Thursday, October 25, 2012

Haiti Day 3

Haiti Day 3
Reflecting on yesterday's water day, I don't  understand why, with the billions of dollars pledged to Haiti, a field sits empty next to the Commercial Well.  We drive past it to get to slums where masses await fresh water.
Is it too complicated to buy the land, equip it with some plumbing and basic necessities and fill the new space with people?  

After my first blog yesterday, I didn't think there was anything in me for this today, but here goes:

Chasing Bacon
I started the day getting winded; it's quite a workout to escort a bounding dog halfway around the block.  Bacon escaped as we walked to church early this morning. And he's an expert at avoiding recapture.  He marked territory hurriedly as we chased and tried to corral him. 
Church was unforgettable. The hoarsely shouted Creole sounds of what I thought was a political dictator turned out to be the pastor shouting praises under a large navy blue tent. Exultation was a leading candidate for word of the day. Shouts of joy turned to a chorus of hymns before the pastor began his sermon. Exultations.  Hallelujah was one of very few words I could pick up, but it was easy to understand how much the people love Jesus. One woman was so moved she had to dance, and she danced with Jim.  

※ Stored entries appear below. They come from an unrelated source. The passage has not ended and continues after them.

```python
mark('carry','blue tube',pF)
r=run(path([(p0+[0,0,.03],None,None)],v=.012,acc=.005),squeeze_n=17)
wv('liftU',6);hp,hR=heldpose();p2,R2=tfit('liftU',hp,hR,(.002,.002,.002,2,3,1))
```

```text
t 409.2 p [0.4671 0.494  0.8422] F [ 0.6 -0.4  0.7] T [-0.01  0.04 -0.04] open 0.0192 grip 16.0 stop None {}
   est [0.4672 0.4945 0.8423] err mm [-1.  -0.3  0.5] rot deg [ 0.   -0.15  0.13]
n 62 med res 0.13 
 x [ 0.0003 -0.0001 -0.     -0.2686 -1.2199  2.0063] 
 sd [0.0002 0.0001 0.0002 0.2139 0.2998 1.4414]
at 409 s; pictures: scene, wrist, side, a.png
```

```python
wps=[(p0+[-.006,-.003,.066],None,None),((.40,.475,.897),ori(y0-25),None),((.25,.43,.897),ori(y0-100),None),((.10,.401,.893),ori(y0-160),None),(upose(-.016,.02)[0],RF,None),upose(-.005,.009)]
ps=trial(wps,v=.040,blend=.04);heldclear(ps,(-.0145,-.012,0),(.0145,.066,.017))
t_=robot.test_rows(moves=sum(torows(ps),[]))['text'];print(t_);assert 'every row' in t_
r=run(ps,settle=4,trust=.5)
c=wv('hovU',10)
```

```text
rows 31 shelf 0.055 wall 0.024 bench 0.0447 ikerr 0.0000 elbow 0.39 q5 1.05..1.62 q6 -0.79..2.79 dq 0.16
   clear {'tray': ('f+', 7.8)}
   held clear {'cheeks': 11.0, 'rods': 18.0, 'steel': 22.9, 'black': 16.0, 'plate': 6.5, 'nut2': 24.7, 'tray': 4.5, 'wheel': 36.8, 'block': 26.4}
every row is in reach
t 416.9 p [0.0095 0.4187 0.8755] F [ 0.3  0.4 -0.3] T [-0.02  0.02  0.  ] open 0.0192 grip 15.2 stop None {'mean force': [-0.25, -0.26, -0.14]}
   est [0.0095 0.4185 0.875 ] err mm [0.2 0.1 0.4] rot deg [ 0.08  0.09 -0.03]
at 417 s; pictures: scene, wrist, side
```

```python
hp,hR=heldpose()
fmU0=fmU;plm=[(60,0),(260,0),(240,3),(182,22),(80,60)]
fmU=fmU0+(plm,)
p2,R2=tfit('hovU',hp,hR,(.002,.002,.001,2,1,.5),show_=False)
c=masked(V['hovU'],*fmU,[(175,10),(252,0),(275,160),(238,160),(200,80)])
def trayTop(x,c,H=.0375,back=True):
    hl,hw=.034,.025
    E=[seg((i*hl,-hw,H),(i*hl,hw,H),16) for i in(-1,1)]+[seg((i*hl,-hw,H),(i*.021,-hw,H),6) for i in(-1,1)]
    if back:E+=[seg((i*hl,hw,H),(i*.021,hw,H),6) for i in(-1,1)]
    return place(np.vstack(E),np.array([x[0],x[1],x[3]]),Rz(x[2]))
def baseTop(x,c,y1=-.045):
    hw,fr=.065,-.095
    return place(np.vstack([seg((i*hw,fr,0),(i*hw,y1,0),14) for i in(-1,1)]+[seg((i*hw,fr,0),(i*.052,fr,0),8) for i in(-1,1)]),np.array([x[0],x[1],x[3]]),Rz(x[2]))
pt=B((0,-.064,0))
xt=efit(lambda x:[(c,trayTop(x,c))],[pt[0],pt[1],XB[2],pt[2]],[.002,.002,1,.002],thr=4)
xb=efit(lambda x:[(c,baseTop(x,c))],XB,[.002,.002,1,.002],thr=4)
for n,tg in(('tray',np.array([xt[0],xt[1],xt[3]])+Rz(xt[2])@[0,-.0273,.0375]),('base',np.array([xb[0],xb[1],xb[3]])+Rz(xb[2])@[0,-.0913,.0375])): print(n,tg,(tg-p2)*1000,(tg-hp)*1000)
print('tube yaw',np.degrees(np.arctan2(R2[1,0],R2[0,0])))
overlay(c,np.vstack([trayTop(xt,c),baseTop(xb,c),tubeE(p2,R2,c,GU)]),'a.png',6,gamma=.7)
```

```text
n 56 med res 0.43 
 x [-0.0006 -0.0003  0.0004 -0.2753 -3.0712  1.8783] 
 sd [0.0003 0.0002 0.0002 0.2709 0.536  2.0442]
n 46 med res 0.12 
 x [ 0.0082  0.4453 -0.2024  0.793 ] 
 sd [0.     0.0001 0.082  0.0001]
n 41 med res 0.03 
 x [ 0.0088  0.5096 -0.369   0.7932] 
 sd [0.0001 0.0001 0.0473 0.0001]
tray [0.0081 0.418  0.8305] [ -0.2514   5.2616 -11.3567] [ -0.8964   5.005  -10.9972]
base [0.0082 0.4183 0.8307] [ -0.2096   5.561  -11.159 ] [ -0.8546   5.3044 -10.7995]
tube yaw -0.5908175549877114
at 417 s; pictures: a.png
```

Hospital for Sick and Dying Children
It's surreal from the moment you arrive as you remove shoes to enter the hospital barefoot and douse your hands with bleach and water. It must be comforting for the parents arriving, and bleaching their hands, simultaneously to know that volunteers care to visit too--for days they cannot attend themselves. 
After being able to let go of the first "Hey you!" who bounded into my arms, I fed the girl in bed#2 who didn't have the strength to hold up her own head. I noticed Charlene sat on the floor to help with the balancing act, and I did the same. Incredibly she ate the whole bowl of food and I was grateful for my experience of keeping baby food off four chubby cheeks years ago.  The weak whimpers tug at your heart as you try to move to another needy child. I feel badly for not being able to comfort with a lullaby, but I can manage a hum now and then without breaking down.
A few of us moved to the very-sick ward and tried to decide who to hold or help. In the end I picked up a girl whose only sign of life were her beautiful eyes. That's what threw me off--I couldn't believe there was so little strength in that body since there was such beauty in those eyes. But I'll never forget how no life flowed from her tiny, thin arm.  The grasp reflex in her hand was completely absent, no matter how much I stroked her palm.  As I put her down before we left the ward I prayed: please, please let some of my love replace the energy she'll lose with whimpering as I leave her.  Please?
Such a dichotomy; so draining and so fulfilling at the same time.  And I think that's what tears you up inside...there's so much moving within you.  You could ask: Is the Net zero (or love, as they say in tennis)?  ABSOLUTELY NOT.    
When we returned to the regular ward, the bell indicated visiting parents had to leave, So I calmed one of the abandoned boys.  He was so tired. As I put him down it calmed him simply dry the tear that welled up in his eye.
Incredibly lunch was being prepared.  Hadn't breakfast just finished?  I was instructed to feed crib#9 as the nurse gave me yellow bib, spoon and aluminum bowl of rice, gravy and chicken. She is beautiful. And it was as if the chicken, which she clearly favored with her eyes as I fed her, awakened something within her. My father talks of "personality plus" to describe rare gems and this girl has it. When she finished her bowl i enjoyed taking extra care cleaning her with a wet-wipe packet.  
Taking nurse instruction again, I hurried to feed the boy in the neighboring crib before we had to leave. And as I bibbed him, Miss PP reached over and latched on to my forearm, with a gorgeous smile.  A smile that I'll never forget.  Just as I'll never forget that near-lifeless whimper. But the net is much more than love. 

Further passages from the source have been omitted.